Cuesta creer que vaya a ser fácil. Por un lado, los países en desarrollo están todavía de subidón en cuanto a compra y uso de coches. En Asia, en América Latina, en África, incluso, tener un coche es accesible cada vez a más gente y usarlo es un símbolo de estatus al que pocos se niegan a renunciar. Pero en Europa tampoco las cosas están cambiando tan rápido. En Alemania siguen creciendo los kilómetros viajados por vehículo, a pesar de todo. Y aquí no crecen porque no hay dinero, pero no porque no se haga todo lo posible.

La industria automovilística es estratégica. El último plan PIVE 8, que subvenciona la compra de coches, nos ha costado 225 millones de euros que pone el Estado, el que más hasta ahora. Hay tres empresas automovilísticas entre las que más dinero reciben de nuestras arcas comunes. Y ya hemos visto con el caso Volkswagen el jabón que da el Ministerio de Industria a los fabricantes.

Lo mismo pasa con las infraestructuras. La obra, pública o privada, es la razón pura de la economía española. Por ejemplo, si se hacen unas radiales en Madrid, mal planificadas y, demostrado queda, innecesarias, y fracasan, no pasa nada porque hay dinero para rescatarlas. O si se planifica una actuación tan importante como Madrid Río, en lo primero que se piensa es en que los coches puedan seguir circulando igual o mejor, no importa que el coste acabe siendo más de 6.000 millones de euros.

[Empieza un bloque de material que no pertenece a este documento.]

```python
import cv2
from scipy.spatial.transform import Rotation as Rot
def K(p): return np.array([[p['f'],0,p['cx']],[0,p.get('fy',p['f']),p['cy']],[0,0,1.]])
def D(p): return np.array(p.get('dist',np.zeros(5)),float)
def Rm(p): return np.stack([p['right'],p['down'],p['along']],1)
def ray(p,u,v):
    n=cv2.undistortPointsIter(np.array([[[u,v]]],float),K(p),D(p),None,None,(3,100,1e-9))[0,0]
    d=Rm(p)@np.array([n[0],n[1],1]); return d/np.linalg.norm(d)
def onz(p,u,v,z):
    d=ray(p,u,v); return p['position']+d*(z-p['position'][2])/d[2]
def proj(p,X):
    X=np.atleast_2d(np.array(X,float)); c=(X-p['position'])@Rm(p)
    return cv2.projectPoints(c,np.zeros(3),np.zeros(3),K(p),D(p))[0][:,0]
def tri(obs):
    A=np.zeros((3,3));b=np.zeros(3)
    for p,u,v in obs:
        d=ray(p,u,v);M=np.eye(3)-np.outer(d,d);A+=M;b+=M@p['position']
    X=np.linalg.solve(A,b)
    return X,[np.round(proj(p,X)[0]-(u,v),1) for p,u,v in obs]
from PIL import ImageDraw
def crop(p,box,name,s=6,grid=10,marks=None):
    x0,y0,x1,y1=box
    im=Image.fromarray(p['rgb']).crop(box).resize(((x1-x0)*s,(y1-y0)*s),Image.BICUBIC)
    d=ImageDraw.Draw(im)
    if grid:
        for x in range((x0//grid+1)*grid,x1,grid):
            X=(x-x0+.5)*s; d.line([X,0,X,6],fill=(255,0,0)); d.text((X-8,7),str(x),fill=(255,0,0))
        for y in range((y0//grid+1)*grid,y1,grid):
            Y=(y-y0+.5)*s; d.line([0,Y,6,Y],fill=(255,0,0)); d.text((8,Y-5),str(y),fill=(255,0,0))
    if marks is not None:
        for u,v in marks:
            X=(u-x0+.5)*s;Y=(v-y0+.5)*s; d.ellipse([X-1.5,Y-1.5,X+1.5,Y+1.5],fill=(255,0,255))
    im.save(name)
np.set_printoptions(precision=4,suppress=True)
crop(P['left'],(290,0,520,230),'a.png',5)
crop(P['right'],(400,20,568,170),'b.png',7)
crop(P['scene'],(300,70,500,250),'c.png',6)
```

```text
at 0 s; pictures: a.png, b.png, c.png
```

El uso compulsivo del coche no se va a morir en la cama, como Franco. En esto nos tenemos que esforzar un poquito más, ponernos serios. Este fin de semana pasado había varios artículos en medios de comunicación generalmente sordos a este tema sobre la lógica del fin de los coches dentro de las ciudades. Muy bien pero no vale. A Manuela Carmena y su equipo le han caído titulares recientes bien bobos que, por ejemplo, relacionaban una presunta caída de ventas prenavideña con eso de prohibir aparcar a los no residentes.

Hay algunas ciudades que están empezando a tomar decisiones pero no son suficientes. Ni las ciudades ni las medidas ni los tiempos para llevarlas a cabo. Además, es muy difícil abrir este melón sin abrir una sandía más grande y más llena de pepitas: el necesario cambio de modelo productivo y el urgente fin de los tejemanejes entre gobiernos e industria. Mientras no nos pongamos a ello, seguiremos suicidándonos por el viejo método de aspirar el aire de los tubos de escape.